I enjoy reading murder mysteries and psychological thrillers. I consume multiple books each month on my Kindle and consider the service a bargain as I always fall asleep with a book open on my chest. As I have gotten older, there are opportunities to read during the wee hours of the morning – a book is more dependable than melatonin and leaves far less after effect than sleeping pills or potions. I do occasionally read and enjoy other genres but I always return to search for a great novel and novelist. This week I was advised to read the new Louise Penny novel, “All the Devils are Here.” Penny has earned numerous awards for the Armand Gamache series. Gamache lives in a small fictional village called Three Pines near Montreal while serving as the Chief Inspector of the Surete du Quebec. Gamache is a very complex personality and often finds himself confronting his own ghosts as he pursues the criminals. There are 16 books in the series to date and it is not critical but recommended you start from the first. Penny is a fine writer and story teller and her books will take your mind off the many issues of the day.
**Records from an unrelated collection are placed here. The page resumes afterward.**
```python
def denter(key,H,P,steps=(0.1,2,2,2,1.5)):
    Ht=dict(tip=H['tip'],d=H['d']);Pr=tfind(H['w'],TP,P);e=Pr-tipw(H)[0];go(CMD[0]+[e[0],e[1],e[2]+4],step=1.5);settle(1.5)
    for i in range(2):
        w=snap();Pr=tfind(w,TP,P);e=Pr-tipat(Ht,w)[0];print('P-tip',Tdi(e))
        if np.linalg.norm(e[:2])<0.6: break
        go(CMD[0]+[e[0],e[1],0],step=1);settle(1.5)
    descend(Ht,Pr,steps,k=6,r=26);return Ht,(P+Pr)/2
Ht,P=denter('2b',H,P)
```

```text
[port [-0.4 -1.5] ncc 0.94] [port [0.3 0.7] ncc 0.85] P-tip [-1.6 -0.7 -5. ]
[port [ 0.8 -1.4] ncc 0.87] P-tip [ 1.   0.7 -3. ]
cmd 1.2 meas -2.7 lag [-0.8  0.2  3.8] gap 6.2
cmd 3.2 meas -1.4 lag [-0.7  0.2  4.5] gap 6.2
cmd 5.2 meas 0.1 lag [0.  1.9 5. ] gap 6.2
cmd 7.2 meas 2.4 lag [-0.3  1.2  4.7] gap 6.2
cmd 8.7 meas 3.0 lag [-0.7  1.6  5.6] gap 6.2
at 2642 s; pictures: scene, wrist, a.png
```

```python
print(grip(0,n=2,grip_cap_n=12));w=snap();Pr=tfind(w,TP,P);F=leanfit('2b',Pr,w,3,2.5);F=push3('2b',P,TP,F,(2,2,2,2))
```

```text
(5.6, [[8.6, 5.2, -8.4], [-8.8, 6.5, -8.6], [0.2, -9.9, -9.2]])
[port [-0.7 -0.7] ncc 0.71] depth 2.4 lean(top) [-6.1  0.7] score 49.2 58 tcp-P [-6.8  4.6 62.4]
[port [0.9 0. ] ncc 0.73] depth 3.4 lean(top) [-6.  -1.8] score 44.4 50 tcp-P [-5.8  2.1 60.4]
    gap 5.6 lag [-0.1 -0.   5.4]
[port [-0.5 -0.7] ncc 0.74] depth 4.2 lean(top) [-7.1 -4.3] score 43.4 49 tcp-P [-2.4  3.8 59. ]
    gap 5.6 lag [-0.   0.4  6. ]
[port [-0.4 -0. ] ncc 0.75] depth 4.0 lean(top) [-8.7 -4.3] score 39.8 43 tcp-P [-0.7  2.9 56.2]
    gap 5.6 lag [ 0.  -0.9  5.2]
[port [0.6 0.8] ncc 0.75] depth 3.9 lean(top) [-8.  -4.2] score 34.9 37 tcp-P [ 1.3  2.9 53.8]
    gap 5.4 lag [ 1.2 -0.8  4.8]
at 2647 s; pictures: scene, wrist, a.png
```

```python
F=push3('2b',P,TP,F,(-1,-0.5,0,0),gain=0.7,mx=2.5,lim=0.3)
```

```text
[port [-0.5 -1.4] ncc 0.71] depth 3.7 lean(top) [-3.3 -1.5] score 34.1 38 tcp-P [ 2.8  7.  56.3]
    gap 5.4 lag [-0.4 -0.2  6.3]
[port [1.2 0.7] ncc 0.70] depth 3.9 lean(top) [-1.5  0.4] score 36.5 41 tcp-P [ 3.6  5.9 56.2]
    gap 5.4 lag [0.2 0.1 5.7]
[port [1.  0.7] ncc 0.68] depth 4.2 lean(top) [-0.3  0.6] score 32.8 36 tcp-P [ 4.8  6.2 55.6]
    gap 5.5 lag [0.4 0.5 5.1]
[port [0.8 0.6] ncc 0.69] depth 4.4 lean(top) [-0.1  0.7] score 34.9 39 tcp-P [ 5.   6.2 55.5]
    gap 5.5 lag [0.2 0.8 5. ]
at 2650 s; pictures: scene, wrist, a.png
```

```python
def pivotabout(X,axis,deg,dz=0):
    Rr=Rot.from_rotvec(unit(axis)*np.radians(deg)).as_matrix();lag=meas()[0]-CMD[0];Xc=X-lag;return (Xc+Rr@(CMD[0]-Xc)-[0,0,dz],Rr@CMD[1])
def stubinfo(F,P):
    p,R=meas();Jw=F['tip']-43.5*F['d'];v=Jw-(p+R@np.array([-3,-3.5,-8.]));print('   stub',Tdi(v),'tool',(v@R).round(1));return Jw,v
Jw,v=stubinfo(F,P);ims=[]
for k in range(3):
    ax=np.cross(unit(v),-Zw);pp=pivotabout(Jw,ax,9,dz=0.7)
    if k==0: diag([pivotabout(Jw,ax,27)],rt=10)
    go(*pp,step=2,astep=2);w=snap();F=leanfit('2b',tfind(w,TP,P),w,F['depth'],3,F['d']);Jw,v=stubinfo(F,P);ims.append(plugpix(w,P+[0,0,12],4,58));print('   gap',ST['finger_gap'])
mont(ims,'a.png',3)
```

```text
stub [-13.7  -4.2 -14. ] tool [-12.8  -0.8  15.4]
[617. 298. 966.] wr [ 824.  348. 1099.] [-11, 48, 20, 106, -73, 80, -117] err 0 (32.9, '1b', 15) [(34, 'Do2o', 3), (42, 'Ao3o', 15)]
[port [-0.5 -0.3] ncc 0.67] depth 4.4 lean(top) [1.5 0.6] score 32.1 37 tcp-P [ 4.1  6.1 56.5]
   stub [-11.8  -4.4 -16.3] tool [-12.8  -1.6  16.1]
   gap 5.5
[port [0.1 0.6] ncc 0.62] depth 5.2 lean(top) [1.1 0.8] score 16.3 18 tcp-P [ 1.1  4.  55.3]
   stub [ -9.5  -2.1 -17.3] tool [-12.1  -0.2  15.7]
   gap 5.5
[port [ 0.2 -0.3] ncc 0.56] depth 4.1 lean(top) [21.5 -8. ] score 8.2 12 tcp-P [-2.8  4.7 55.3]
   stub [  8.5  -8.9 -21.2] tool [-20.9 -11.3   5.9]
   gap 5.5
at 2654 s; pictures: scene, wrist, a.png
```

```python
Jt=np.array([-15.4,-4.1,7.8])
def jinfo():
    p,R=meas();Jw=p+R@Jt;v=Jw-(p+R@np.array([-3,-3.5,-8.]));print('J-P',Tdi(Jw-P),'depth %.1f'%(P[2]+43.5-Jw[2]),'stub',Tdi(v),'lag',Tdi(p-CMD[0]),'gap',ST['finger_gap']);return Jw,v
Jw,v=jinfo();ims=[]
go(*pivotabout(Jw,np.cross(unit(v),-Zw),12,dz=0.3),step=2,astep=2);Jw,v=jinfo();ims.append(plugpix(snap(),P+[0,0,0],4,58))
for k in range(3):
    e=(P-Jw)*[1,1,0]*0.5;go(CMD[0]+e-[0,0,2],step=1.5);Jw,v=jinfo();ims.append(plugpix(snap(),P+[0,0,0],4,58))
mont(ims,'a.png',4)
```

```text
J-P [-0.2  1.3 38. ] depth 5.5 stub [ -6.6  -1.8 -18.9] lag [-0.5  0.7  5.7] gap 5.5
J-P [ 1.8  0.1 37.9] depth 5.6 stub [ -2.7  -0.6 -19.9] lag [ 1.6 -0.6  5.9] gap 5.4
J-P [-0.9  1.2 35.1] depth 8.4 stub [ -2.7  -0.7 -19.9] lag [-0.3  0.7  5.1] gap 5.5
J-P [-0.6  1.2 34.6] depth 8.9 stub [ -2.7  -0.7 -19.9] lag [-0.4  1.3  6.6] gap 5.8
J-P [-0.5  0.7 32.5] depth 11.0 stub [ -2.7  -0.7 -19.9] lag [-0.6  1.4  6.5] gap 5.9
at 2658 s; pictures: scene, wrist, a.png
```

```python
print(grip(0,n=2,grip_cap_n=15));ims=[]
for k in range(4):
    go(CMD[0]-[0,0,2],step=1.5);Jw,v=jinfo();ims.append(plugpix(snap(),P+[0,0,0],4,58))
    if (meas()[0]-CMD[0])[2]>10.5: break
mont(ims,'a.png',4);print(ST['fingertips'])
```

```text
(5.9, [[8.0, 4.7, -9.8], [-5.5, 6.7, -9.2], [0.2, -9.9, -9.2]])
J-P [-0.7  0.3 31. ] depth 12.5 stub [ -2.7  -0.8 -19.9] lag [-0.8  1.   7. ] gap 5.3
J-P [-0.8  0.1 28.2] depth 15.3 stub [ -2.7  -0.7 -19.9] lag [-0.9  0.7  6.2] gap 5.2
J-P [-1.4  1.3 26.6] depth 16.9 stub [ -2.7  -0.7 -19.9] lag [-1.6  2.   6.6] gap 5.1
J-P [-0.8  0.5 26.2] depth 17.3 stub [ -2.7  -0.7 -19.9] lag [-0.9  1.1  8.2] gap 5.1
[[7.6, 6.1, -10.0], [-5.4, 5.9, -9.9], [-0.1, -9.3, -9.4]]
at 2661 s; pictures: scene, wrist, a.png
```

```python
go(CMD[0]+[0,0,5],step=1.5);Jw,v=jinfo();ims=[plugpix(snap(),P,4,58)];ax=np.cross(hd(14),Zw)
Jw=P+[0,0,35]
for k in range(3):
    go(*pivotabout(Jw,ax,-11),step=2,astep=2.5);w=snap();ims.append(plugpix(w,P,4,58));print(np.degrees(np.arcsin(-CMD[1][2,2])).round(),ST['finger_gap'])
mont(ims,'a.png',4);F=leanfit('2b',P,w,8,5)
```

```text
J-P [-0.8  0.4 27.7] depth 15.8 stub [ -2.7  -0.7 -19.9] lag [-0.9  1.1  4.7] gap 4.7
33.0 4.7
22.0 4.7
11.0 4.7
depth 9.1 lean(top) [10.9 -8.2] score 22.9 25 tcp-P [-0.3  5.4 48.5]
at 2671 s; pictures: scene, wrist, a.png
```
The newest novel is set in Paris where Gamache spent his early life and where his two children now live with their families. While there to celebrate and support his daughter through the delivery of her second child, his Godfather’s project pulls the entire family into a dangerous and well developed intrigue. Engineering is a portion of the plot line and in several discussions a “funicular” is discussed. I was curious and now learn that a funicular is a transportation system that uses cable-driven cars to connect points along a steep incline. Two counterbalanced passenger cars are attached to opposite ends of the same cable. Very clever that such a contraption can carry people and goods up and down a steep slope with little outside power. An early version added water at the top of the slope to the car while releasing water at the base. In 1880, the Mt Vesuvius funicular began carrying people to the top of the volcano and through multiple eruptions stayed in service until l944. In l880 the opening was celebrated with the song, “Funiculi, Finicula”. I encourage you to listen to the Pavorotti version. The song tells the story of a young man, who compares his sweetheart to a volcano and invites her to join him on a romantic trip up to the summit. The song is timeless and the funicular gave rise to later improvements in cable cars with the first in the United States up Telegraph hill in San Francisco.

I hope you have already determined that reading is fundamental to our health. I know what I am reading is mostly fictional, scary to think some in our country think the craziness we hear from our Fearless Leader is not fictional intrigue and deception.

Follow the facts and the evidence. Please invest in the future of our democracy and vote for humility, integrity, selfless service, unity, equal rights, and compassion.